Magnetic resonance imaging (MRI), Computed tomography (CT) and single photon emission computed tomography (SPECT) are the most widely used modalities for disease diagnosis. Nanoparticles have emerged as a promising class of contrast-agents for in vivo imaging. We present a novel design, of iron oxide-gold nanoparticle (IONP), radioisotope labeled, for trimodal MRI/CT/SPECT imaging.
Gold solution were prepared to form the gold shell for the IONPs (Fe3O4@Au). To enable radiolabeling and cell-tracking, the particles were coated by glucose and tetracarboxylic acid (DOTA). To evaluate feasibility as an MRI contrast-agents, solutions with different concentrations were scanned on a clinical 3T MRI scanner. Quantitative measurements were carried out using standard protocols to determine MR relaxation values in free-state. The feasibility of Fe3O4@Au nanoparticles as CT contrast-agents was assessed by a micro-CT scanner. Preliminary experiments on radiolabeling of the DOTA-glucose-coated Fe3O4@Au nanoparticles were carried out.

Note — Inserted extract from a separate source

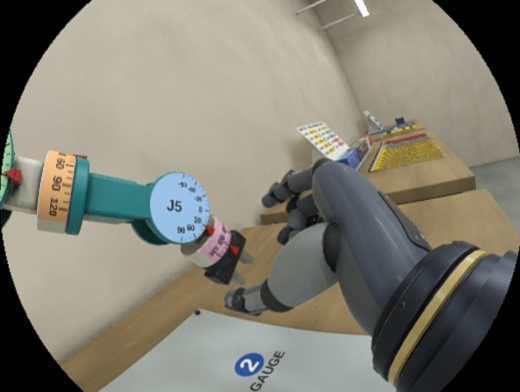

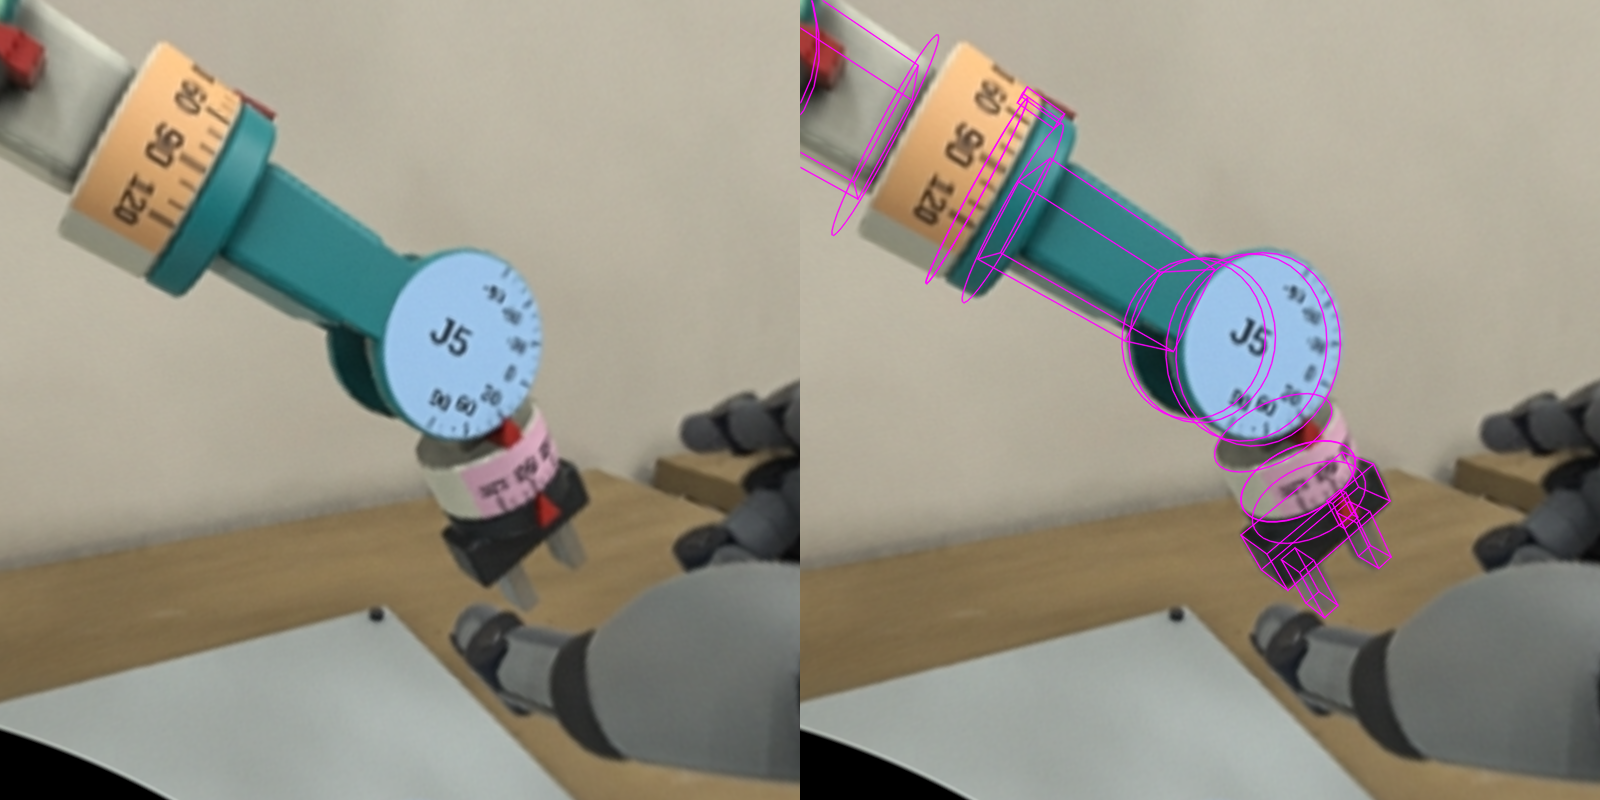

Uniformly distributed, spherical nanoparticles, composed of 8±2 nm iron-oxide core and 19nm thick gold shell were produced. MRI relaxation values decreased with increasing nanoparticle concentration, yielding clinically relevant values for three different common MRI contrasts. Greyscale quantification demonstrated a linear correlation between CT-contrast and the nanoparticles concentration. The radiochemical yield was higher than 98%, providing a single radioactive species with limited stability of up to 24h.
The new particle design showed efficient capabilities as CT/MRI imaging agent and high radiochemical yield, indicating a potential, hybrid material for multimodal SPECT/CT/MRI imaging.